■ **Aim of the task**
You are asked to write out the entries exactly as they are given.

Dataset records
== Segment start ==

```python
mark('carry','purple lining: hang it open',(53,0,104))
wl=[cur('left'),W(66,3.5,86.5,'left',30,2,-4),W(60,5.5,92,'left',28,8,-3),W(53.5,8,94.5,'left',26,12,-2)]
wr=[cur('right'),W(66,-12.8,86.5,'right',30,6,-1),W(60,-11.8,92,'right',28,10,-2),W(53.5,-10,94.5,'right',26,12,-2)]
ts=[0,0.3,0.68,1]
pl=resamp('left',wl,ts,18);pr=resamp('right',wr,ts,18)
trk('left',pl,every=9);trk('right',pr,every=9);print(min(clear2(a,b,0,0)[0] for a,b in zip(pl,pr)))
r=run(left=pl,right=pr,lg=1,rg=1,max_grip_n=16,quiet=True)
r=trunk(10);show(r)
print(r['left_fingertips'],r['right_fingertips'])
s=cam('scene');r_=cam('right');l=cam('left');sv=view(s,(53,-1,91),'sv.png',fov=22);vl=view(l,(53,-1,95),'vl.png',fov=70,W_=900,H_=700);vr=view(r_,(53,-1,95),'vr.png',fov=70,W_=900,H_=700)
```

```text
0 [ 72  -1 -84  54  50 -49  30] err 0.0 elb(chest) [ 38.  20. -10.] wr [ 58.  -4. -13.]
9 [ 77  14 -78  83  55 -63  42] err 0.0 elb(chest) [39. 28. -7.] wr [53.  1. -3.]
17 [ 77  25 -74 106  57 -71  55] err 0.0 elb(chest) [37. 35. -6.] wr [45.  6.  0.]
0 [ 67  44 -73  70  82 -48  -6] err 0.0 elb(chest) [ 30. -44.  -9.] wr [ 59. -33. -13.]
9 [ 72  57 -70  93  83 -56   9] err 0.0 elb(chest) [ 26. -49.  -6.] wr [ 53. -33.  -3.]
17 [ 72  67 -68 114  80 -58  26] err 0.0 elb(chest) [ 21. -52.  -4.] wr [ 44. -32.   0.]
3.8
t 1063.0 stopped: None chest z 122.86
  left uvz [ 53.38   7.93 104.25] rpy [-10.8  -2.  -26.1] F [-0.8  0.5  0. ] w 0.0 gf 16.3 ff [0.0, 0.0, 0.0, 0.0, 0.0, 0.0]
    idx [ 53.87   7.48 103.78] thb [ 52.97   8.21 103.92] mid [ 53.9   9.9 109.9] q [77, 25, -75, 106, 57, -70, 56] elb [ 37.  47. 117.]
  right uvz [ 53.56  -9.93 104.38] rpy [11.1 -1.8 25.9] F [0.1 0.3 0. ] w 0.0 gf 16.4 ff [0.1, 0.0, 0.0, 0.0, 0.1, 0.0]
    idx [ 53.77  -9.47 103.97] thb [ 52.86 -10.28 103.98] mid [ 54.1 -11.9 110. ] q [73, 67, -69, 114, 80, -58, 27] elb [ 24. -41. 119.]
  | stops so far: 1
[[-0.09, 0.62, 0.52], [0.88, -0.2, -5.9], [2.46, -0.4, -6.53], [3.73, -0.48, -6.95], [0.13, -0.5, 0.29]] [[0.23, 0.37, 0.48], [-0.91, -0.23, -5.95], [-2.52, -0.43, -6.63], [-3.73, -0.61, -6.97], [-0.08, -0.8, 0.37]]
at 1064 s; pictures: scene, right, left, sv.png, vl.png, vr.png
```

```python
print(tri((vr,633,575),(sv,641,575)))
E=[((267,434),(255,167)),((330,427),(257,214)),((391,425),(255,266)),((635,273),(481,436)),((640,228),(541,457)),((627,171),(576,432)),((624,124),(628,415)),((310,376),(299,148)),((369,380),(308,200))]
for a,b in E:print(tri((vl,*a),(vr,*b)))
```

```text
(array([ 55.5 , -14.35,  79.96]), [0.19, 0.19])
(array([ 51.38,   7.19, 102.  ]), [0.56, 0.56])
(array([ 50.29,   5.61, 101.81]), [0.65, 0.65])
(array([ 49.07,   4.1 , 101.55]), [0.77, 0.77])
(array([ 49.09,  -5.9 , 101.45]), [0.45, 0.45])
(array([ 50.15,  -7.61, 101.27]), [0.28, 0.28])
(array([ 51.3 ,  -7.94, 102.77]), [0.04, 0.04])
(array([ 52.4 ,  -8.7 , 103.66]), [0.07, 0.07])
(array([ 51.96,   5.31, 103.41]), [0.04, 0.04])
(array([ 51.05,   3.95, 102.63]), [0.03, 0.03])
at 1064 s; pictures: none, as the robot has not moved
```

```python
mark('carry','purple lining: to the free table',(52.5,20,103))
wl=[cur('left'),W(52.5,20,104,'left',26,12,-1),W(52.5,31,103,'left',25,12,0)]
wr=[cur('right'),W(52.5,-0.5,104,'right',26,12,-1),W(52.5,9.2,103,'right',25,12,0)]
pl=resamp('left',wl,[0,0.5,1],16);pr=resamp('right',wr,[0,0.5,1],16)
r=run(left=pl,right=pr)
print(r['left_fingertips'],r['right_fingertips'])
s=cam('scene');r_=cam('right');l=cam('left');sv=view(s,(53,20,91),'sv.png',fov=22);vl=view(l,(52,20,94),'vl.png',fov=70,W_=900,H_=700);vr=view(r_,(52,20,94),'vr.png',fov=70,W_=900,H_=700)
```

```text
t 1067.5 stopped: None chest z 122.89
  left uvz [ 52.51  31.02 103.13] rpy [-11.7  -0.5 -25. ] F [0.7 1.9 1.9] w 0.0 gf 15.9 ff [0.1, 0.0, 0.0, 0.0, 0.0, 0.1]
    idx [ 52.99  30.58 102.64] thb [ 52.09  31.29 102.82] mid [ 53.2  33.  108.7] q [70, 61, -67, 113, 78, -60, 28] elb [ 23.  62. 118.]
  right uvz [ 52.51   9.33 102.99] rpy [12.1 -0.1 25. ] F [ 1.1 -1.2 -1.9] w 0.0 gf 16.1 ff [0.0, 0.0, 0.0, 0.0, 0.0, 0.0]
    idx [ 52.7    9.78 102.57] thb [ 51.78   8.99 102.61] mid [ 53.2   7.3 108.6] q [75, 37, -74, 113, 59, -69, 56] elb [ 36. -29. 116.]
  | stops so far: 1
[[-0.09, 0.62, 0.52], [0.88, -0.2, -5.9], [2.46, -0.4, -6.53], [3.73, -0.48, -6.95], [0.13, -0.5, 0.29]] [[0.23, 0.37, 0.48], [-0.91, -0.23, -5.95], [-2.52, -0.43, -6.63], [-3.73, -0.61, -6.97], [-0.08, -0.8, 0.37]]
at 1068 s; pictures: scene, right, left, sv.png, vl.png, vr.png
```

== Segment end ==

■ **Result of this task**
```python
mark('carry','purple lining: hang it open',(53,0,104))
wl=[cur('left'),W(66,3.5,86.5,'left',30,2,-4),W(60,5.5,92,'left',28,8,-3),W(53.5,8,94.5,'left',26,12,-2)]
wr=[cur('right'),W(66,-12.8,86.5,'right',30,6,-1),W(60,-11.8,92,'right',28,10,-2),W(53.5,-10,94.5,'right',26,12,-2)]
ts=[0,0.3,0.68,1]
pl=resamp('left',wl,ts,18);pr=resamp('right',wr,ts,18)
trk('left',pl,every=9);trk('right',pr,every=9);print(min(clear2(a,b,0,0)[0] for a,b in zip(pl,pr)))
r=run(left=pl,right=pr,lg=1,rg=1,max_grip_n=16,quiet=True)
r=trunk(10);show(r)
print(r['left_fingertips'],r['right_fingertips'])
s=cam('scene');r_=cam('right');l=cam('left');sv=view(s,(53,-1,91),'sv.png',fov=22);vl=view(l,(53,-1,95),'vl.png',fov=70,W_=900,H_=700);vr=view(r_,(53,-1,95),'vr.png',fov=70,W_=900,H_=700)
```

```text
0 [ 72  -1 -84  54  50 -49  30] err 0.0 elb(chest) [ 38.  20. -10.] wr [ 58.  -4. -13.]
9 [ 77  14 -78  83  55 -63  42] err 0.0 elb(chest) [39. 28. -7.] wr [53.  1. -3.]
17 [ 77  25 -74 106  57 -71  55] err 0.0 elb(chest) [37. 35. -6.] wr [45.  6.  0.]
0 [ 67  44 -73  70  82 -48  -6] err 0.0 elb(chest) [ 30. -44.  -9.] wr [ 59. -33. -13.]
9 [ 72  57 -70  93  83 -56   9] err 0.0 elb(chest) [ 26. -49.  -6.] wr [ 53. -33.  -3.]
17 [ 72  67 -68 114  80 -58  26] err 0.0 elb(chest) [ 21. -52.  -4.] wr [ 44. -32.   0.]
3.8
t 1063.0 stopped: None chest z 122.86
  left uvz [ 53.38   7.93 104.25] rpy [-10.8  -2.  -26.1] F [-0.8  0.5  0. ] w 0.0 gf 16.3 ff [0.0, 0.0, 0.0, 0.0, 0.0, 0.0]
    idx [ 53.87   7.48 103.78] thb [ 52.97   8.21 103.92] mid [ 53.9   9.9 109.9] q [77, 25, -75, 106, 57, -70, 56] elb [ 37.  47. 117.]
  right uvz [ 53.56  -9.93 104.38] rpy [11.1 -1.8 25.9] F [0.1 0.3 0. ] w 0.0 gf 16.4 ff [0.1, 0.0, 0.0, 0.0, 0.1, 0.0]
    idx [ 53.77  -9.47 103.97] thb [ 52.86 -10.28 103.98] mid [ 54.1 -11.9 110. ] q [73, 67, -69, 114, 80, -58, 27] elb [ 24. -41. 119.]
  | stops so far: 1
[[-0.09, 0.62, 0.52], [0.88, -0.2, -5.9], [2.46, -0.4, -6.53], [3.73, -0.48, -6.95], [0.13, -0.5, 0.29]] [[0.23, 0.37, 0.48], [-0.91, -0.23, -5.95], [-2.52, -0.43, -6.63], [-3.73, -0.61, -6.97], [-0.08, -0.8, 0.37]]
at 1064 s; pictures: scene, right, left, sv.png, vl.png, vr.png
```

```python
print(tri((vr,633,575),(sv,641,575)))
E=[((267,434),(255,167)),((330,427),(257,214)),((391,425),(255,266)),((635,273),(481,436)),((640,228),(541,457)),((627,171),(576,432)),((624,124),(628,415)),((310,376),(299,148)),((369,380),(308,200))]
for a,b in E:print(tri((vl,*a),(vr,*b)))
```

```text
(array([ 55.5 , -14.35,  79.96]), [0.19, 0.19])
(array([ 51.38,   7.19, 102.  ]), [0.56, 0.56])
(array([ 50.29,   5.61, 101.81]), [0.65, 0.65])
(array([ 49.07,   4.1 , 101.55]), [0.77, 0.77])
(array([ 49.09,  -5.9 , 101.45]), [0.45, 0.45])
(array([ 50.15,  -7.61, 101.27]), [0.28, 0.28])
(array([ 51.3 ,  -7.94, 102.77]), [0.04, 0.04])
(array([ 52.4 ,  -8.7 , 103.66]), [0.07, 0.07])
(array([ 51.96,   5.31, 103.41]), [0.04, 0.04])
(array([ 51.05,   3.95, 102.63]), [0.03, 0.03])
at 1064 s; pictures: none, as the robot has not moved
```

```python
mark('carry','purple lining: to the free table',(52.5,20,103))
wl=[cur('left'),W(52.5,20,104,'left',26,12,-1),W(52.5,31,103,'left',25,12,0)]
wr=[cur('right'),W(52.5,-0.5,104,'right',26,12,-1),W(52.5,9.2,103,'right',25,12,0)]
pl=resamp('left',wl,[0,0.5,1],16);pr=resamp('right',wr,[0,0.5,1],16)
r=run(left=pl,right=pr)
print(r['left_fingertips'],r['right_fingertips'])
s=cam('scene');r_=cam('right');l=cam('left');sv=view(s,(53,20,91),'sv.png',fov=22);vl=view(l,(52,20,94),'vl.png',fov=70,W_=900,H_=700);vr=view(r_,(52,20,94),'vr.png',fov=70,W_=900,H_=700)
```

```text
t 1067.5 stopped: None chest z 122.89
  left uvz [ 52.51  31.02 103.13] rpy [-11.7  -0.5 -25. ] F [0.7 1.9 1.9] w 0.0 gf 15.9 ff [0.1, 0.0, 0.0, 0.0, 0.0, 0.1]
    idx [ 52.99  30.58 102.64] thb [ 52.09  31.29 102.82] mid [ 53.2  33.  108.7] q [70, 61, -67, 113, 78, -60, 28] elb [ 23.  62. 118.]
  right uvz [ 52.51   9.33 102.99] rpy [12.1 -0.1 25. ] F [ 1.1 -1.2 -1.9] w 0.0 gf 16.1 ff [0.0, 0.0, 0.0, 0.0, 0.0, 0.0]
    idx [ 52.7    9.78 102.57] thb [ 51.78   8.99 102.61] mid [ 53.2   7.3 108.6] q [75, 37, -74, 113, 59, -69, 56] elb [ 36. -29. 116.]
  | stops so far: 1
[[-0.09, 0.62, 0.52], [0.88, -0.2, -5.9], [2.46, -0.4, -6.53], [3.73, -0.48, -6.95], [0.13, -0.5, 0.29]] [[0.23, 0.37, 0.48], [-0.91, -0.23, -5.95], [-2.52, -0.43, -6.63], [-3.73, -0.61, -6.97], [-0.08, -0.8, 0.37]]
at 1068 s; pictures: scene, right, left, sv.png, vl.png, vr.png
```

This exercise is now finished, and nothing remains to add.